La latinidad integradora de la Hispanidad

¿Y cómo hacerlo en las pobladas ciudades mediterráneas, con fenicios, cartagineses, bizantinos o con los bárbaros que vinieron del norte…? Solo la fortaleza del catolicismo, la gran tarea de la Reconquista, ha hecho prevalecer entre nosotros la latinidad, que ha sabido integrar en la raza hispana todas aquellas participaciones. Y cuando, recién vencido el islam en Granada, esa raza integradora llegó a América —y después a Filipinas o Guinea— continuó aplicando allí lo que había ejercido aquí.

Así, se fueron asimilando e integrando gran parte de las costumbres y culturas aborígenes, que lograron ampliar y compartir lengua, religión, civilización y cultura. Cuando la Hispania europea llegó a América, ya era mestiza, y allí consiguió la síntesis superadora de blancos, indios y negros. Mientras los otros —los del indio muerto— miran con disimulado desprecio el mestizaje, nosotros —el mundo hispanoamericano, hispanoasiático e hispanoafricano— lo presentamos, orgullosos, como bandera.


Un espacio cultural con vocación de futuro

Y mientras los otros —los del indio muerto y el patio traseropregonan el panamericanismo, que, en el fondo, solo es la explotación de los países ricos sobre los veintidós países pobres, el mundo hispánico aparece unido por vínculos históricos, culturales y religiosos. Pero, cuidado: esas repúblicas, veintidós, unidas a España y Portugal, suman más de 600 millones de habitantes, que comienzan a estar en condiciones de disputar la hegemonía a las grandes poblaciones asiáticas —India y China—.

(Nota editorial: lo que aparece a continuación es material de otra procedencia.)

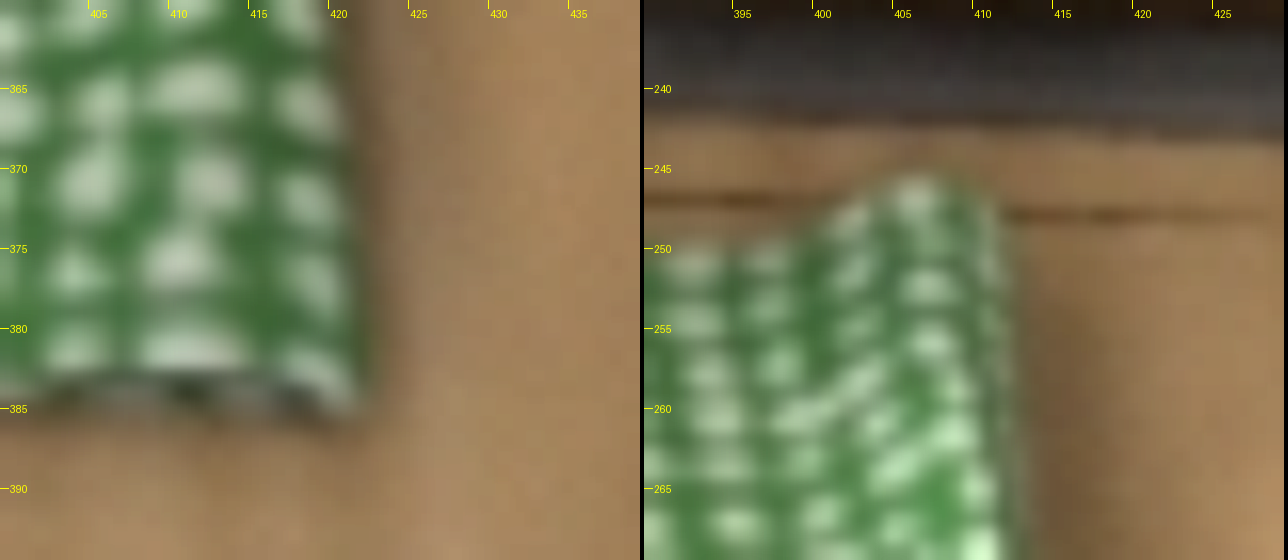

Cuyo crecimiento parece en riesgo de colapso, mientras que Iberoamérica es un continente casi vacío. El mestizaje es la más trascendente misión que puede afrontar el catolicismo en esta época, y nadie puede aportar más experiencia que España y Portugal, con Brasil como la nación con más católicos del mundo y México como la de más hispanohablantes. Vinculados por lengua, religión y cultura, con un 90 % de blancos en Argentina, un 63 % de indios en Bolivia y un 88 % de mestizos en Nicaragua, los "22+2" estamos en condiciones de afrontar más vínculos.